VANGELO Gv 16, 12-22
✠ Lettura del Vangelo secondo Giovanni
In quel tempo. Il Signore Gesù disse ai discepoli: «Molte cose ho ancora da dirvi, ma per il momento non siete capaci di portarne il peso. Quando verrà lui, lo Spirito della verità, vi guiderà a tutta la verità, perché non parlerà da se stesso, ma dirà tutto ciò che avrà udito e vi annuncerà le cose future. Egli mi glorificherà, perché prenderà da quel che è mio e ve lo annuncerà. Tutto quello che il Padre possiede è mio; per questo ho detto che prenderà da quel che è mio e ve lo annuncerà. Un poco e non mi vedrete più; un poco ancora e mi vedrete». Allora alcuni dei suoi discepoli dissero tra loro: «Che cos’è questo che ci dice: “Un poco e non mi vedrete; un poco ancora e mi vedrete”, e: “Io me ne vado al Padre”?». Dicevano perciò: «Che cos’è questo “un poco”, di cui parla? Non comprendiamo quello che vuol dire». Gesù capì che volevano interrogarlo e disse loro: «State indagando tra voi perché ho detto: “Un poco e non mi vedrete; un poco ancora e mi vedrete”? In verità, in verità io vi dico: voi piangerete e gemerete, ma il mondo si rallegrerà. Voi sarete nella tristezza, ma la vostra tristezza si cambierà in gioia. La donna, quando partorisce, è nel dolore, perché è venuta la sua ora; ma, quando ha dato alla luce il bambino, non si ricorda più della sofferenza, per la gioia che è venuto al mondo un uomo. Così anche voi, ora, siete nel dolore; ma vi vedrò di nuovo e il vostro cuore si rallegrerà e nessuno potrà togliervi la vostra gioia».

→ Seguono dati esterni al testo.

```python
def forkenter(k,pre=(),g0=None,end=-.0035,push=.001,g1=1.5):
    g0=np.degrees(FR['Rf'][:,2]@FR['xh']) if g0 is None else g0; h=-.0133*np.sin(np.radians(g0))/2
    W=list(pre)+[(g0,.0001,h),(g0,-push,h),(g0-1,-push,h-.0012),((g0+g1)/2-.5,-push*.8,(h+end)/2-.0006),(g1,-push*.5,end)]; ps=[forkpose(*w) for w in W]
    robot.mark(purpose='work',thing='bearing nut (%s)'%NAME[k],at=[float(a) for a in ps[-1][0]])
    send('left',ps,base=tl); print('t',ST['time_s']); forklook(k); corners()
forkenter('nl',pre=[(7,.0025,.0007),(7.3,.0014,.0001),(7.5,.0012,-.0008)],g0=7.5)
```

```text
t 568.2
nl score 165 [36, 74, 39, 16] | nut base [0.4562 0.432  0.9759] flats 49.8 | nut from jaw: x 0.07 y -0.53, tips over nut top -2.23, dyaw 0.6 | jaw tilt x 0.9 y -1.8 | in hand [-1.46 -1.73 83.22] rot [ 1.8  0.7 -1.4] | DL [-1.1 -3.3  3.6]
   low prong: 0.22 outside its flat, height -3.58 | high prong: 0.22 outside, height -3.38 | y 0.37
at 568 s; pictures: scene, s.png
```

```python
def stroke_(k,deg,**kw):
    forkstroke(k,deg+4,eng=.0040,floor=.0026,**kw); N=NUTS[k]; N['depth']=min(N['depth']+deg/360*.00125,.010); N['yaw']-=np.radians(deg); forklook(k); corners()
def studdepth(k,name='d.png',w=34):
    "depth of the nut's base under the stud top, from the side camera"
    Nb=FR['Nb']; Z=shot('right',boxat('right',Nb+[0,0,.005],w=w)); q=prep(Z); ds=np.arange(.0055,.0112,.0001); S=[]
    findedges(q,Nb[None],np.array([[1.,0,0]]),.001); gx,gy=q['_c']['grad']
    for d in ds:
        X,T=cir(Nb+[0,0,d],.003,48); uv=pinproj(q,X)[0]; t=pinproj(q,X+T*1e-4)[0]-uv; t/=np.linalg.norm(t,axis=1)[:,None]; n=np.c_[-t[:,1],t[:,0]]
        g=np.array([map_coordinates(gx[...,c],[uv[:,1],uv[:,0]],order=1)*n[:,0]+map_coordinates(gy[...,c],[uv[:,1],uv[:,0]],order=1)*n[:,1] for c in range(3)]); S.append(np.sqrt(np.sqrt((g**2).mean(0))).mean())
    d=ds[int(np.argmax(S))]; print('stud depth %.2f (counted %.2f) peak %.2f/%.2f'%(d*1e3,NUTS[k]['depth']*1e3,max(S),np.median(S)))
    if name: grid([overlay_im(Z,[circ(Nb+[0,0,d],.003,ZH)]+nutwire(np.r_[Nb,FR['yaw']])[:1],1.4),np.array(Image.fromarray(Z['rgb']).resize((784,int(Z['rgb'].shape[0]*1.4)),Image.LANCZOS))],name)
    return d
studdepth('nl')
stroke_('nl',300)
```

Commento al filmato:nell’emozionante “Tempo introduction: Largo”del Concerto di Franci Poulenc, l’Organo canta con armonie arcane, quasi misteriose, il discorso di addio di Gesù – i discepoli non comprendono, e la tristezza si impadronisce del loro cuore e anche del nostro cuore, ma le ultime esplosive note dell’Organo cantano la promessa della gioia futura:
La donna, quando partorisce, è nel dolore, perché è venuta la sua ora; ma, quando ha dato alla luce il bambino, non si ricorda più della sofferenza, per la gioia che è venuto al mondo un uomo. Così anche voi, ora, siete nel dolore; ma vi vedrò di nuovo e il vostro cuore si rallegrerà e nessuno potrà togliervi la vostra gioia».